Иванов был поражен тем видом, который открывается на город на девятой версте по пути в Альбано. По обеим сторонам от древней римской Аппиевой дороги торчат остатки каменных римских надгробий, за ними виднеются аркады акведука Клавдия, вдали над городом поднимается купол св. Петра, а за ним на горизонте горы Витербо. «Если бы вы видели место в хорошую погоду, — пишет он, — и при полном освещении, то не знаю, что другое понравилось бы вам после этого».
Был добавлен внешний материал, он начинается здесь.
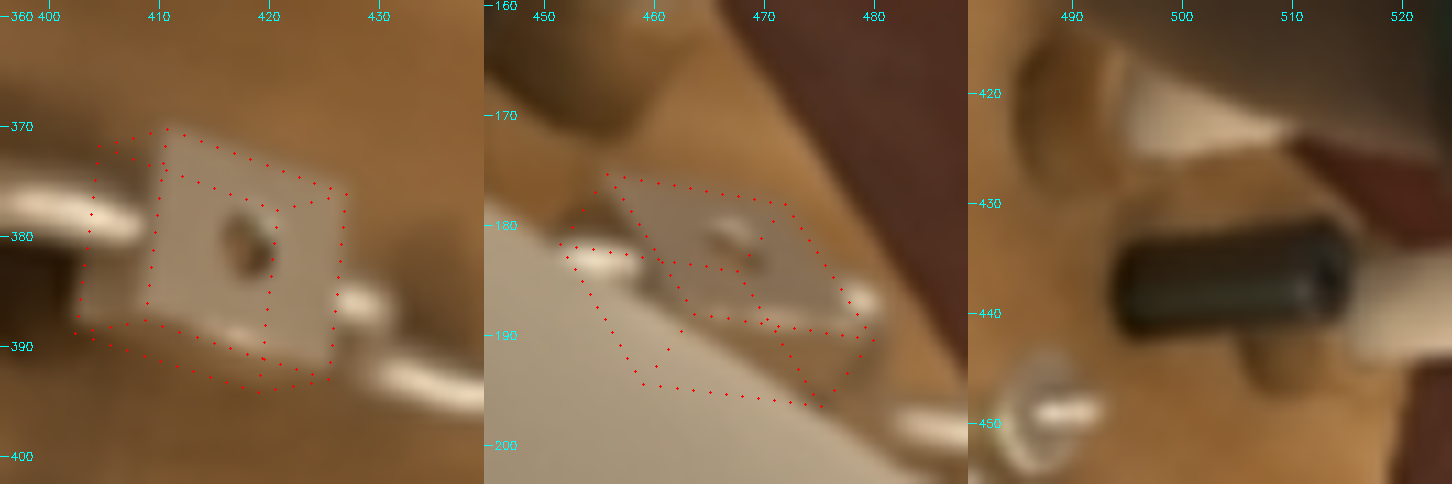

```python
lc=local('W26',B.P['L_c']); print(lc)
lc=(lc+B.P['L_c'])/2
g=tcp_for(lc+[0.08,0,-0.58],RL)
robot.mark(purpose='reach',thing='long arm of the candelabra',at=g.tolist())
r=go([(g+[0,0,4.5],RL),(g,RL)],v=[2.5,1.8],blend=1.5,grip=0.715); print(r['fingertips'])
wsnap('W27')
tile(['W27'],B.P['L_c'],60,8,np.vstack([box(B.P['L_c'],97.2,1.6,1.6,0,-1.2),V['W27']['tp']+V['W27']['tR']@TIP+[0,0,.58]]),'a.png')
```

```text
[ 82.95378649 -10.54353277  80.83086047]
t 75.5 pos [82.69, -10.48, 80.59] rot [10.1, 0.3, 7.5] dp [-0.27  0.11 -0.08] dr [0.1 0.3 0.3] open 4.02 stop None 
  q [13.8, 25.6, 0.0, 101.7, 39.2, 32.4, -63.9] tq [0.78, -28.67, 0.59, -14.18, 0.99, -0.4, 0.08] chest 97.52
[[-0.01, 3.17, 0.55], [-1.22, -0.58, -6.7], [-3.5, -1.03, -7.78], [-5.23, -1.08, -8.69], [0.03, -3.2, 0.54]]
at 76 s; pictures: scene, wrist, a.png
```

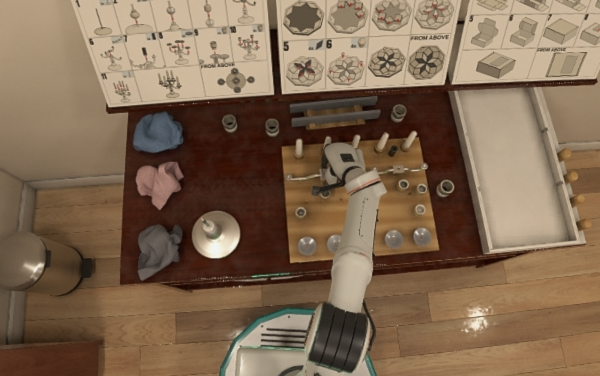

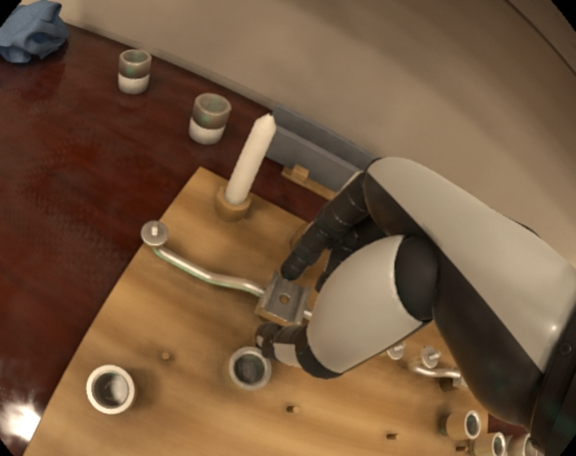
Картина «Аппиева дорога» 1845 года характеризует полную зрелость художника в пейзаже. Судя по акварельным этюдам, художник работал над ней, как над настоящей, законченной картиной. Главные предметы в ней отодвинуты на самый дальний план. На этот раз не было деревьев первого плана, которые могли бы служить опорной точкой. На первом плане почти ничего не видно, на втором — небольшой холмик, затем идет группа развалин, после этого второго плана — интервал, и в значительно меньшем масштабе видны далекие здания и среди них— купол св. Петра. Первый план картины — покрытая вереском земля — трактован несколько суммарно и даже грубо, он и не должен останавливать на себе особенного внимания. Наоборот, с безупречной точностью и бережностью кисть художника передает дальние предметы. Вот почему маленький силуэт собора вырастает до значения символа всего города. То самое волнение, которое испытывали путешественники, приближаясь к Риму по Фламиниевой дороге с севера, когда возница кнутовищем указывал им на горизонт и говорил: «Вот он, святой Петр», — нашло себе живописное выражение здесь в изображении Аппиевой дороги.